Comparing functional connectivity metrics from individualized and group average cortical networks

Poster No:

1805 

Submission Type:

Abstract Submission 

Authors:

Diana Perez Rivera1, Gretchen Wulfekuhle2, Joanna Hernandez1, Evan Gordon3, Caterina Gratton2,1

Institutions:

1Northwestern University, Evanston, IL, 2Florida State University, Tallahassee, FL, 3Washington University, St. Louis, MO

First Author:

Diana Perez Rivera  
Northwestern University
Evanston, IL

Co-Author(s):

Gretchen Wulfekuhle  
Florida State University
Tallahassee, FL
Joanna Hernandez  
Northwestern University
Evanston, IL
Evan Gordon  
Washington University
St. Louis, MO
Caterina Gratton  
Florida State University|Northwestern University
Tallahassee, FL|Evanston, IL

Introduction:

The brain is divided into multiple large-scale distributed systems or "networks". Network interactions within and across systems give rise to cognition and behavior. Past research has suggested that these interactions change systematically with age, with networks becoming relatively desegregated from one another (Chan et al., 2014). However, individuals vary widely in the topology of brain networks (Gordon et al., 2017), particularly of higher-order association systems (Seitzman et al., 2019). Yet, most existing research uses a priori network partitions based on a group average (typically from young adult data) to extract measures of functional networks. This approach, while convenient, can introduce further noise by combining signals from different networks when the individual networks deviate from the group average. Obtaining reliable representations of individual-specific network architecture, however, requires large amounts of data per subject; typically more data than is collected in most studies. Here, we compare measures of within- and between-network FC, and a derivative measure of network segregation in highly sampled younger and older adults, using both group-based and individualized networks.

Methods:

We leveraged two precision fMRI datasets of younger (n = 16; ages 18-30) and older (n=8; ages 65-75) adults with >90 min. of high-quality rs-FC data per subject. Networks were defined in two ways: 1) based on a priori group-based partition (Gordon et al., 2016), and 2) based on each individual's rs-FC patterns (Gordon et al., 2017). The large amount of data per individual allowed us to produce highly-reliable representations of individual-specific networks. For each network partition, we extracted values for each individual of within-network FC and of between-network FC, and we calculated a segregation index. To determine how these metrics are influenced by individual differences in network topology, we used two-way ANOVAs with age-group and network partition as factors.

Results:

Our results indicate that within-network FC shows a main effect of age-group (p(FDR)<0.013) and of network partition (p(FDR)<0.013). Younger adults showed greater within-network FC compared to older adults and within-network FC was higher when calculated based on individualized networks.

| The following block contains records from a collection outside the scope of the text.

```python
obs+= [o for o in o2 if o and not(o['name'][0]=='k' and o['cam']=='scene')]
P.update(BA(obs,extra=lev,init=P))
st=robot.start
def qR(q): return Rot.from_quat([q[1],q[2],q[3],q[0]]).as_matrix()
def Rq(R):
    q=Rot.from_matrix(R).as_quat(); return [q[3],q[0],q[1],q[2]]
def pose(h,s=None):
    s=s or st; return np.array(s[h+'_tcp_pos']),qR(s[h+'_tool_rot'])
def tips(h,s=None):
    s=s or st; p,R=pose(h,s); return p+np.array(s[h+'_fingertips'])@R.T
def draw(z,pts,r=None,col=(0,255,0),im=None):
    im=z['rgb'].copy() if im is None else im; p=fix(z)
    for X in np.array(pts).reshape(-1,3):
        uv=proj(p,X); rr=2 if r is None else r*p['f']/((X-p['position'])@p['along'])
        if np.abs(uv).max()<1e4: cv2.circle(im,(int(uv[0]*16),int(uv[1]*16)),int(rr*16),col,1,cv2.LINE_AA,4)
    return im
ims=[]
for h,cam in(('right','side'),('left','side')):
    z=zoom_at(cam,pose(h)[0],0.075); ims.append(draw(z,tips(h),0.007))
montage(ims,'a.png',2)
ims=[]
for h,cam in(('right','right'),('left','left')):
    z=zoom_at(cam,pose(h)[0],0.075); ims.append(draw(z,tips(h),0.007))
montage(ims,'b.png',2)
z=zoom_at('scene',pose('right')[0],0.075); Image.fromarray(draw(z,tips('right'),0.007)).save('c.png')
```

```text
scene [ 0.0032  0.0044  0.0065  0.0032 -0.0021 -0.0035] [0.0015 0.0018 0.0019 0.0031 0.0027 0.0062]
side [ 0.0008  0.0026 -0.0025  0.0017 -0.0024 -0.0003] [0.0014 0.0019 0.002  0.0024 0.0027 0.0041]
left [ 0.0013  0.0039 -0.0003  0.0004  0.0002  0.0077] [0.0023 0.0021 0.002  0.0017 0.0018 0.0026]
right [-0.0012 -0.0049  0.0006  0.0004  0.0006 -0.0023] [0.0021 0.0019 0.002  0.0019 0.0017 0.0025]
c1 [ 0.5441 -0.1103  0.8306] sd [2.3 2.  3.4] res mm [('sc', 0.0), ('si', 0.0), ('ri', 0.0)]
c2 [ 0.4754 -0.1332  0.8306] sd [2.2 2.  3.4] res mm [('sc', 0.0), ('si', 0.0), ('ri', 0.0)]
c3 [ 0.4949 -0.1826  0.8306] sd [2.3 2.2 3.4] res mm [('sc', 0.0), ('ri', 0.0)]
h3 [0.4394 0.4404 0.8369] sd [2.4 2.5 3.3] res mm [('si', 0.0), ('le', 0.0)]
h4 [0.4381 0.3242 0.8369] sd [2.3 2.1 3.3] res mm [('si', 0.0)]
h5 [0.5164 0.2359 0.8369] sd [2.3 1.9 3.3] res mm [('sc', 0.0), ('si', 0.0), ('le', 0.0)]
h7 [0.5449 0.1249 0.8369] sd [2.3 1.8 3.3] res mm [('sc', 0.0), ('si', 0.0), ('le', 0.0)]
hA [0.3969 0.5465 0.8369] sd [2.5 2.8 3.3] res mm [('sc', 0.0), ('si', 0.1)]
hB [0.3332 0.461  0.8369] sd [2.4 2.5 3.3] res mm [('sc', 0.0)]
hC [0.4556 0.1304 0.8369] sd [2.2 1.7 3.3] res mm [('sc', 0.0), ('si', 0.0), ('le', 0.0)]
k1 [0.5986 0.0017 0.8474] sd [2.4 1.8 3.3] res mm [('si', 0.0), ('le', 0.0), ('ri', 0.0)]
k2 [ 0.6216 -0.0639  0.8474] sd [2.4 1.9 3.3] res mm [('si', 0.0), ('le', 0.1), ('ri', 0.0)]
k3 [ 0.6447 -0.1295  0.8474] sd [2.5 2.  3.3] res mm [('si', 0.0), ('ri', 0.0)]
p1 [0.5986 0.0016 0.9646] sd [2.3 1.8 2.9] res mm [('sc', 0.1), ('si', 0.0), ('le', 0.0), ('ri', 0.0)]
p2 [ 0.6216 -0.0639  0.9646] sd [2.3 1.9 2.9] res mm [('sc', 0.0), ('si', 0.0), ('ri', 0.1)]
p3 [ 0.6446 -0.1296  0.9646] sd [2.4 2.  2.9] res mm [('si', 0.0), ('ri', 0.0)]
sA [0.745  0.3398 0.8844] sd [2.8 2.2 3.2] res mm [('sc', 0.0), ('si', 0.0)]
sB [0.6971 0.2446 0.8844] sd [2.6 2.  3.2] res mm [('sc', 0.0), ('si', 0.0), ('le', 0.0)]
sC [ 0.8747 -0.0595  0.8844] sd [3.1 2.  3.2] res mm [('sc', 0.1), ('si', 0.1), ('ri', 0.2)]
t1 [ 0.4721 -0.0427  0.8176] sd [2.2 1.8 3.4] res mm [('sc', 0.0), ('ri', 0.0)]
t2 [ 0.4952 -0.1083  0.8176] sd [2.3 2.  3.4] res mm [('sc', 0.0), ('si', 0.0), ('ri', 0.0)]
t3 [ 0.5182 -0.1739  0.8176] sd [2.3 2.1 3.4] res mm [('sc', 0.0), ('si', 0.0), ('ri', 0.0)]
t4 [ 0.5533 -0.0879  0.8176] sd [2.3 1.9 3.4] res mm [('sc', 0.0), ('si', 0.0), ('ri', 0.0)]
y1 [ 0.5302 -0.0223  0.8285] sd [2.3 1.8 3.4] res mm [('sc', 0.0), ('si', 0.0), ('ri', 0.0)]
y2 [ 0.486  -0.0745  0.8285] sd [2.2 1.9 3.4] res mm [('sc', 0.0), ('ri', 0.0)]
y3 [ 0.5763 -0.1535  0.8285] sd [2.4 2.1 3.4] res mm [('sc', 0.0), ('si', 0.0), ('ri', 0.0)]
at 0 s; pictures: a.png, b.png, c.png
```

Similarly, between-network FC showed a significant main effect of network partition (p(FDR)<0.013), where between-network FC was significantly higher when based on a group-based networks compared to individualized networks. Network segregation showed both a main effect of age-group (p(FDR)<0.013) and of network partition (p(FDR)<0.013). Older adults showed lower segregation index compared to younger adults, replicating previous results, and this pattern was present across both network partitions, though segregation indices were significantly higher for individualized networks.

Conclusions:

Our results suggest that FC metrics in both younger and older adults are influenced by individual differences in network topology. In particular, within-network FC and its derivative, network segregation, differ significantly when calculated based on group-based networks compared to individual-specific networks. We attribute this difference to poor fit of group-average networks to individual brains that leads to non-homogenous FC measures.

Modeling and Analysis Methods:

fMRI Connectivity and Network Modeling 1

Neuroanatomy, Physiology, Metabolism and Neurotransmission:

Cortical Anatomy and Brain Mapping 2

Keywords:

ADULTS
Cortex
FUNCTIONAL MRI
Other - Networks

1|2Indicates the priority used for review

Provide references using author date format

Chan, M. Y., et al. (2014). Decreased segregation of brain systems across the healthy adult lifespan. Proceedings of the National Academy of Sciences, 111(46).
Gordon, E. M., et al. (2016). Generation and Evaluation of a Cortical Area Parcellation from Resting-State Correlations. Cerebral Cortex, 26(1), 288–303.
Gordon, E. M., et al. (2017). Precision Functional Mapping of Individual Human Brains. Neuron, 95(4), 791-807.e7.
Seitzman, B. A., Gratton, C., et al. (2019). Trait-like variants in human functional brain networks. Proceedings of the National Academy of Sciences, 116(45), 22851–22861.